Вьюжной. Снежной. То не по-зимнему теплой, с бурными оттепелями. То наоборот — озверевшей от холода. Кусачей, и не то чтобы кусачей (очень даже приятно, когда легкий морозец хватает тебя за щеки), а вцепляющейся мертвой хваткой — в губы, щеки, лицо, руки, ноги, плечи, живот, — тут уж и кроличьи шубки не подмога — лучше сиди дома, не высовывайся: прихлебывай себе горячий отвар из собранных летом трав, поглядывай в окошко, присматривай за пышущей жаром печкой, жди с лесного обхода Гвирнуса да рассказывай детям сказки. «Лет этак двадцать, и буду я один к одному Гергамора — нос крючком, лицо сморчком, — улыбнулась про себя Ай-я. — Вот только про зубы не знаю — сколько лет прошло, а все как у молодухи. Видать, доля такая у вурди — зубастая — никуда от нее не денешься. А впрочем… Ведь Гвирнус-то жив. Не тронула я его. Сберегла. Да и как же иначе. Сама мужа себе выбрала. Сама выбрала — сама и терпи». — Ай-я снова улыбнулась, подперла голову рукой.

— Тсс… Спите. Мало ли кто там бродит…

«А ведь и впрямь волки», — тревожно подумала Ай-я. И не один. Стая. С чего бы это? Чуть не под окнами? Рядом с людьми? (У-у-у! громко-то как!) Голод в лесу. Вот и пришли. Зверья нынче почти не видать. Не то что прошлый год. И позапрошлый. Попробуй-ка упомни, да только вроде и не было такого-то. Здесь. На новом месте… Ай-я вздохнула. Взглянула на спящих детей. Потом в темное окошко. Да и какое оно новое? Теперь-то, десять лет спустя? Когда-то — да, поляна как поляна, вокруг березы да малинник — в самый раз ведмедевы места. Ай-е поначалу все равно было — ни жива ни мертва лежала, уж и не вспомнить, как добралась.
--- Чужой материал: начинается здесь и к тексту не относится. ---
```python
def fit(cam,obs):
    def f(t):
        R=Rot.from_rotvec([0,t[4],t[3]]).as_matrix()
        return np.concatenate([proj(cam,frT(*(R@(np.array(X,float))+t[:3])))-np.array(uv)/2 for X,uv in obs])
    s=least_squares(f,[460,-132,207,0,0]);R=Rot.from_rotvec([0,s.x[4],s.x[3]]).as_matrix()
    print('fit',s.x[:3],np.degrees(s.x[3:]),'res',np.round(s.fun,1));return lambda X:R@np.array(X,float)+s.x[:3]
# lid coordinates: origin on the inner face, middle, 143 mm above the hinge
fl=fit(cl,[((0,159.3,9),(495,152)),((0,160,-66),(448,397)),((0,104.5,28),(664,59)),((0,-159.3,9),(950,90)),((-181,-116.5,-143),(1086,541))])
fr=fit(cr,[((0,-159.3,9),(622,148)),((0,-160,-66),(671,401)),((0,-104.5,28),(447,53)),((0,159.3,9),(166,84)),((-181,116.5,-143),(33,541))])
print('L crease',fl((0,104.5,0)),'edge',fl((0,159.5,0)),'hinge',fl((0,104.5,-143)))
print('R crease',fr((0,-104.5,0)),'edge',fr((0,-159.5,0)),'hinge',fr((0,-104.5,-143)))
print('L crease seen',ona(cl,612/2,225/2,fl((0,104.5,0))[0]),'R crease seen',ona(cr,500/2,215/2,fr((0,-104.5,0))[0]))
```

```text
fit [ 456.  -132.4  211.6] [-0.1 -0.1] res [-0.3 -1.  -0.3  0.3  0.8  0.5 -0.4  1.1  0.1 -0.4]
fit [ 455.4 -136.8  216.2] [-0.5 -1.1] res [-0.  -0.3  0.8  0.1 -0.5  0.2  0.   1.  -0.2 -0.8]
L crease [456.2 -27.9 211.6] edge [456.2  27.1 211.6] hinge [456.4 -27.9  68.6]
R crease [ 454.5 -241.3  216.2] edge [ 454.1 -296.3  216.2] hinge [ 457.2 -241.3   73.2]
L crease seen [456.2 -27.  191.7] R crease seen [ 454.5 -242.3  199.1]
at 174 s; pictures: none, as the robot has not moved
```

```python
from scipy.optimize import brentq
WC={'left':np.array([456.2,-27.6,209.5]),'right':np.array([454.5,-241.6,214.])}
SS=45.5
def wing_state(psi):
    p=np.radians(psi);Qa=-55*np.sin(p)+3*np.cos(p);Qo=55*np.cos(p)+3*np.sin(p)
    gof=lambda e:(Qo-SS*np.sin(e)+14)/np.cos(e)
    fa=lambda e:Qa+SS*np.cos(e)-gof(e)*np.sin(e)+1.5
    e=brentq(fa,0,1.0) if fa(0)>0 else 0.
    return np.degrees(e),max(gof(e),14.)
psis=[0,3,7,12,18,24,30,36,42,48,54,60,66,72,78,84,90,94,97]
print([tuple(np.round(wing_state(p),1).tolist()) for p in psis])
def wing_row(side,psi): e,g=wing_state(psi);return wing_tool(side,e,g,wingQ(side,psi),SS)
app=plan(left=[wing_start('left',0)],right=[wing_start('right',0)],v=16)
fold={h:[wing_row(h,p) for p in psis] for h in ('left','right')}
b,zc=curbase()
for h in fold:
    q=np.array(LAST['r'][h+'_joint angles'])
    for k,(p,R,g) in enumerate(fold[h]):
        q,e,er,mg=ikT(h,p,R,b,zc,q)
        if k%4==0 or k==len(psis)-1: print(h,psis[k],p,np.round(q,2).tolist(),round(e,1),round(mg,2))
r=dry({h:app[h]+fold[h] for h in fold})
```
Ни о чем и думать не могла, кроме как о потерянном ребенке. Потом только, на третий день (Гвирнус уж и землянку для начала выкопал), очнулась, на малинник ему указала. Мол, что ж ты, сам не видел, что ли? Жди теперь ведмедя. А ну как дети у нас будут… По глупости сказала. Видать, не соображала еще толком. Вздрогнул он тогда. Как-то нехорошо вздрогнул. Всем телом. На нее посмотрел (пристально так). Глаза тоже нехорошие, чужие. До этого-то ни слова про потерянного ребенка не сказал, вроде как сам в душе винился, что жену не уберег. А тут… (Ай-я вздохнула) и слов не надо было — будто высек. Потом усмехнулся (тоже недобро), под руку взял, буркнул что-то, она с расстройства еле разобрала: мол, повытаскаю я тебе эту малину, да тут же и ушел. В лес. Даже ножа охотничьего не взял. Даже не обернулся. Плечи сгорбленные, идет, чуть не о каждую кочку спотыкается. Ай-я его таким и не видела. Жалкий какой-то. Чужой. Скрылся в перелеске, она и подумала — навсегда.

2

Меньше чем через год родился Раинус.

Тут уж Гвирнус не оплошал. Еще по осени, как ясно стало насчет живота, в старый Поселок наведался. Ох как не хотелось ему ее одну оставлять! Но делать нечего — бежали-то налегке, один нож охотничий и был. А как же на пустом месте да с одним ножом? Хотела было Ай-я про то, что нож-то и не нож вовсе, рассказать, но тут же и одумалась. Выбросит. Не посмотрит, что за всю свою жизнь с этаким ножом ни одной царапинки не имел. Ушел, а нож ей оставил. На всякий случай. Так что пока ждала, изволновалась вся. Плохо безоружному в лесу. Ну да ничего. Обошлось.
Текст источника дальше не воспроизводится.